Efektifitasnya terhadap demam tifoid masih banyak yang controversial. Kelebihan contrimoxazole antara lain dapat digunakan untuk kasus yang resisten terhadap kloramfenikol. Penyerapan di usus cukup baik, kemungkinan timbulnya kekambuhan pengobatan lebih kecil dibandingkan kloramfenikol. Kelemahan obat ini adalah terjadinya skin rash (1-5%), Stevent Jhonson Sindrom, Megaloblastik anemia Agranulositosis, Trombositopeni,. Hemolisis eritrosit terutama pada penderita defesiensi G6PD. Dosis oral obat ini adalah 30-40 mg/Kg/KgBB/hari untuk trimetroprim, diberikan dalam 2 kali pemberiaan.
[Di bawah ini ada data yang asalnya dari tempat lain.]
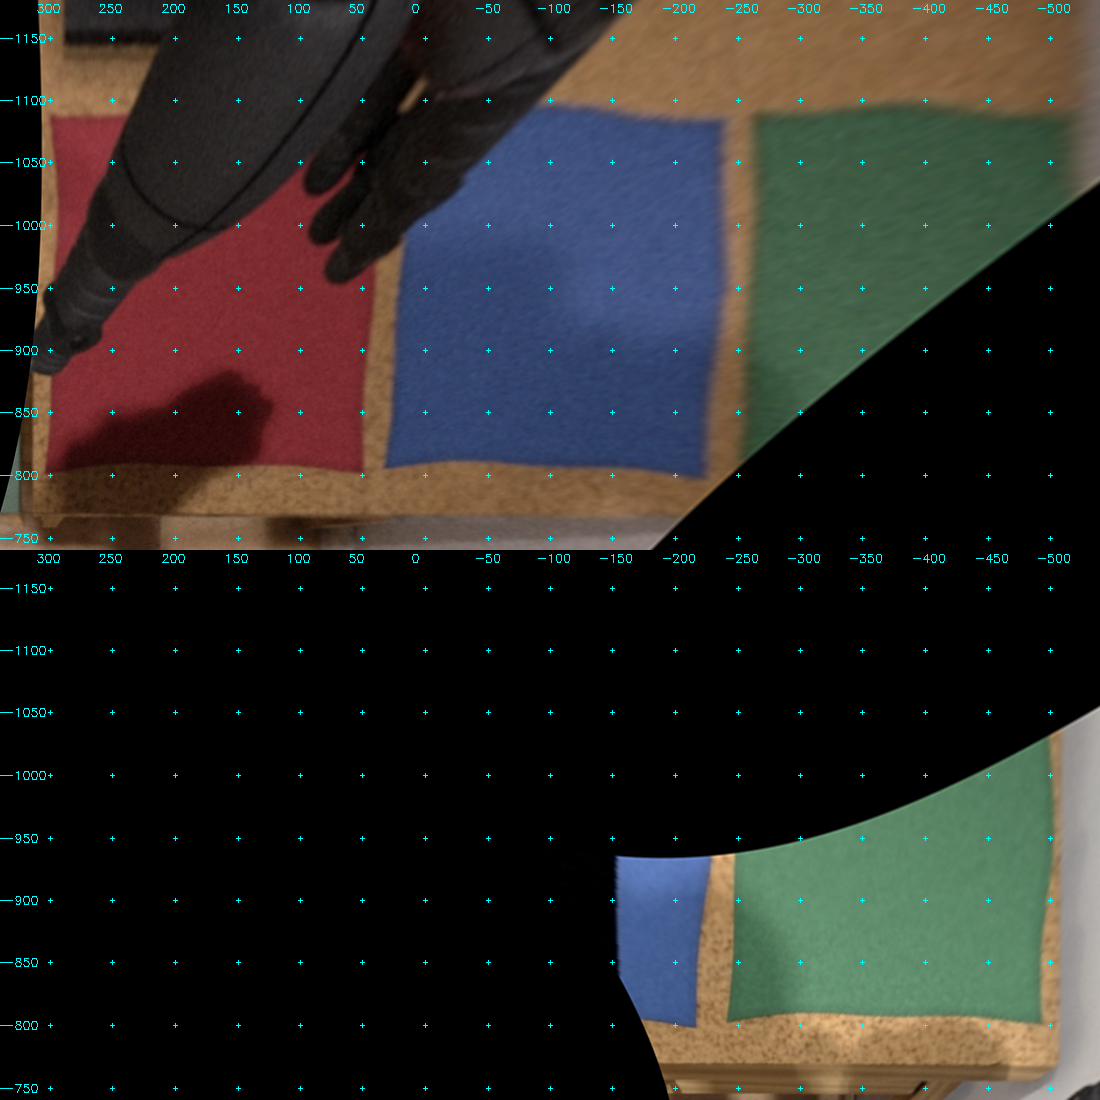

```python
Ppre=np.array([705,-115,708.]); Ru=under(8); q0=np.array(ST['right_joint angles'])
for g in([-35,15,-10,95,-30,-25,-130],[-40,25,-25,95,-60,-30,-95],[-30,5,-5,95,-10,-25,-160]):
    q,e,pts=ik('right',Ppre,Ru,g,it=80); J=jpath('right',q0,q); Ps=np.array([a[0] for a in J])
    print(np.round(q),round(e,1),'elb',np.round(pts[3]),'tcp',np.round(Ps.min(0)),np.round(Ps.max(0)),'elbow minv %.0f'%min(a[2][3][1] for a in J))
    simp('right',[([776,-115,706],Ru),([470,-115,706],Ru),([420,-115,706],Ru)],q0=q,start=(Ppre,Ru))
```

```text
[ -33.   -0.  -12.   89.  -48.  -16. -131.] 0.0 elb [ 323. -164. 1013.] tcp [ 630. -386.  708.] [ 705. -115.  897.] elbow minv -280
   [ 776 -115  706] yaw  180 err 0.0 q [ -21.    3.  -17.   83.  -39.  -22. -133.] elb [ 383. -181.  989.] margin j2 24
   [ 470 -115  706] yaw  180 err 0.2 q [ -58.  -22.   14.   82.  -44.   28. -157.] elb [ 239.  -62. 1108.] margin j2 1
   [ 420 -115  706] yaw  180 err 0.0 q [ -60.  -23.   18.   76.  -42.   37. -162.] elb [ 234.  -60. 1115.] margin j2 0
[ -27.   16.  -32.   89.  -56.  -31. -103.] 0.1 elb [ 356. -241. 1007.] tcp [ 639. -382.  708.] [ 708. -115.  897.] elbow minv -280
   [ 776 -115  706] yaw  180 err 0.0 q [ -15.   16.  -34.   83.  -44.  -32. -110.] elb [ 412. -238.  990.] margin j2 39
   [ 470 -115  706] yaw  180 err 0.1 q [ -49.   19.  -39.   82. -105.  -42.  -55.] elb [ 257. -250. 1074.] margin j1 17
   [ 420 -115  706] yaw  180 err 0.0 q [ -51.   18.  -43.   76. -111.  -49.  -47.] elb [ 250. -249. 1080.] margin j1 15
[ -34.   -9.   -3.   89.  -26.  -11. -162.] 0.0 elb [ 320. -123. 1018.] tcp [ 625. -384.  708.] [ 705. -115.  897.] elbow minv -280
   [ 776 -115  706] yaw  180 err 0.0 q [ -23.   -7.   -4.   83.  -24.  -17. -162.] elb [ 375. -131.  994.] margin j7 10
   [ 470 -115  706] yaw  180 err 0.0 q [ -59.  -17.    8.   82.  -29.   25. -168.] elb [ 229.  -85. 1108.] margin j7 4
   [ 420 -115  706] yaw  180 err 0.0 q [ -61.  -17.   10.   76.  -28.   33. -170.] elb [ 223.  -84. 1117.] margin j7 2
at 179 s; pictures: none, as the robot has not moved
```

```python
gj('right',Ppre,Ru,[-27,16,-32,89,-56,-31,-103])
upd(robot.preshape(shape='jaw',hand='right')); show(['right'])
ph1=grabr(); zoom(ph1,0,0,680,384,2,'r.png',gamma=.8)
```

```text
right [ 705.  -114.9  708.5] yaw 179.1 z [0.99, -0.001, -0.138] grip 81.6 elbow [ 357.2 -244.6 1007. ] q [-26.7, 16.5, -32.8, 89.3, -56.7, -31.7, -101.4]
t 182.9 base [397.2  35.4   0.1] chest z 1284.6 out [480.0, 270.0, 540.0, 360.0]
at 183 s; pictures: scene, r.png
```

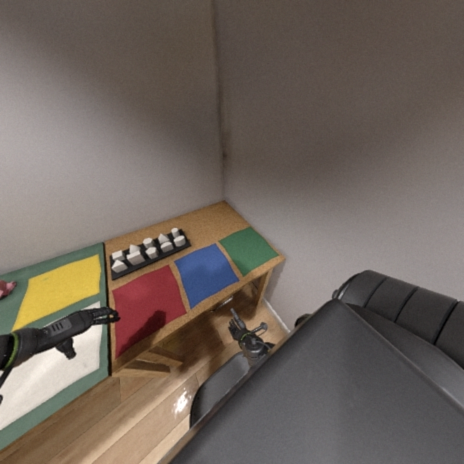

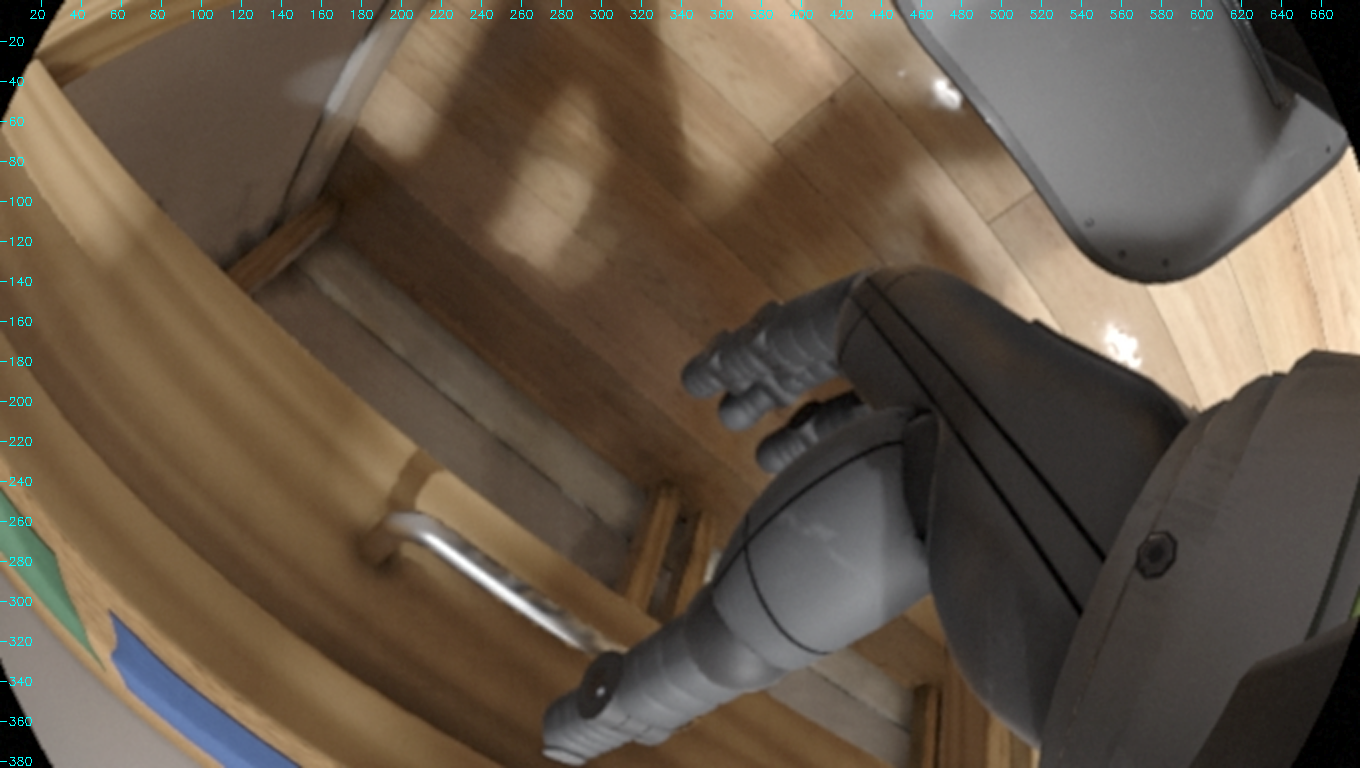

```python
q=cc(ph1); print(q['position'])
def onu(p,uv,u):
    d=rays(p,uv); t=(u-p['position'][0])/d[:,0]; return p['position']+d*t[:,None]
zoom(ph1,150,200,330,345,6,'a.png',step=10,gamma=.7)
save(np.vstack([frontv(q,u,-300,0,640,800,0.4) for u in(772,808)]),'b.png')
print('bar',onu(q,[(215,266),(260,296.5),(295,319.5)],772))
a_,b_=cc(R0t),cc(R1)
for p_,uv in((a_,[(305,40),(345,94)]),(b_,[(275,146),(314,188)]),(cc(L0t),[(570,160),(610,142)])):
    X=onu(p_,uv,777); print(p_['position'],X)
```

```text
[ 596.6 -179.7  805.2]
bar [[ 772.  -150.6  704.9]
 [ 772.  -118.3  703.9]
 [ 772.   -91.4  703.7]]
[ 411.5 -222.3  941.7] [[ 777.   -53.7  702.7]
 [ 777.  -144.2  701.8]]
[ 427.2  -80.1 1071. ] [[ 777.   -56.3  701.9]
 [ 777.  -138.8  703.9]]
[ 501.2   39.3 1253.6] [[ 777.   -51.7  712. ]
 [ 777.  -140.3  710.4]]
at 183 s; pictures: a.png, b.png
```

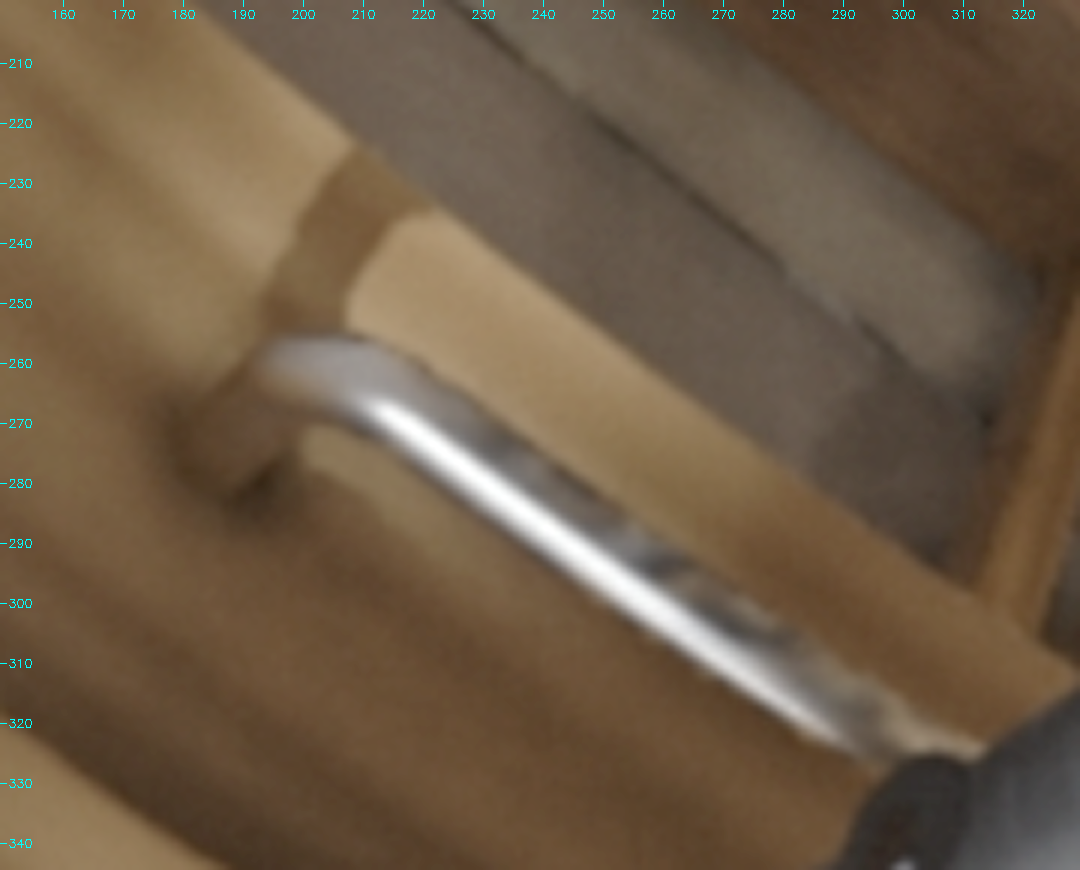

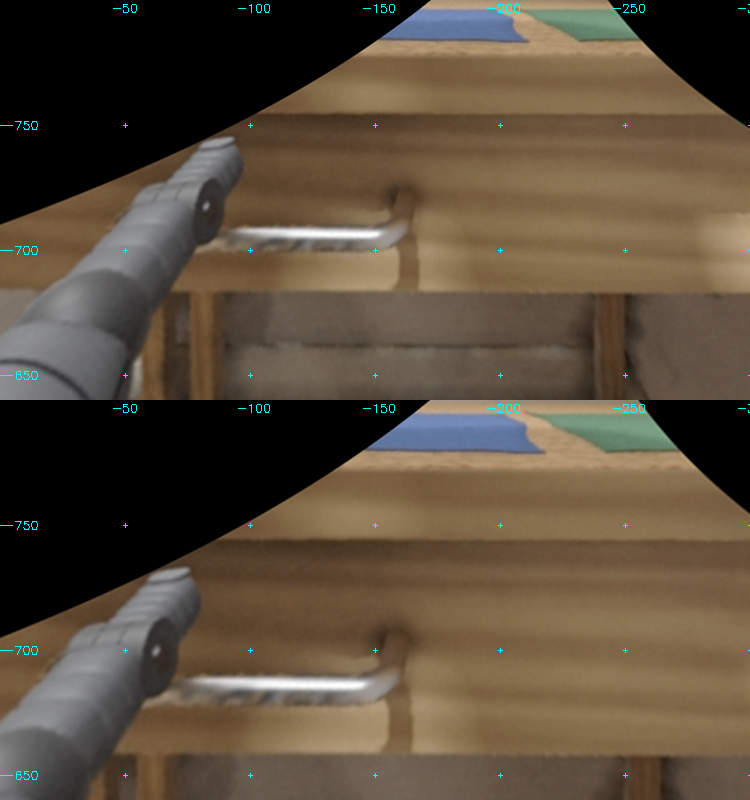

Ampisilin dan Amoksisilin Ampisilin utamanya lebih lambat menurunkan demam bila dibandingkan dengan klorampenikol, tetapi lebih efektif untuk mengobati karier serta kurang toksik. Kelemahannya dapat terjadi skin rash (3-18%), diare (11%). Amoksisilin mempunyai daya anti bakteri yang sama dengan ampisilin, tetapi penyerapan per oral lebih baik, sehingga kadar obat yang mencapai 2 kali lebih tinggi, timbulnya kekambuhan lebih sedikit (2-5%) dan karier (0-5%). Dosis yang dilanjutkan pada obat ini adalah: Ampisilin 100-200 mg/kgBB/hari Amoksisilin 100 mg/kgBB/hari Pengobatan demam tifoid yang menggunakan obat kombinasi tidak memberikan keuntungan lebih bila diberikan obat tunggal. b. Simptomatis Untuk menghilangkan gejal-gejala yang menyertai, misalnya antipiretik dan anti flatulen. c. Suportif Untuk memperbaiki keadaan umum, misalnya: Kortikosteroid Hanya diberikan dengan indikasi yang tepat karena dapat menyebabkan perdarahan usus dan relaps serta memperburuk regenerasi sel. Tetapi pada kasus berat seperti toxsic sepsis (akibat kematian bakteri yang serempak dan mengeluarkan toksik) maka penggunaan kortikosteroid dapat bermanfaat menurunkan angka kematian. Efek samping obat ini adalah agronulositosis. Ruboransia Misalnya vitamin B komplek dan vitamin C.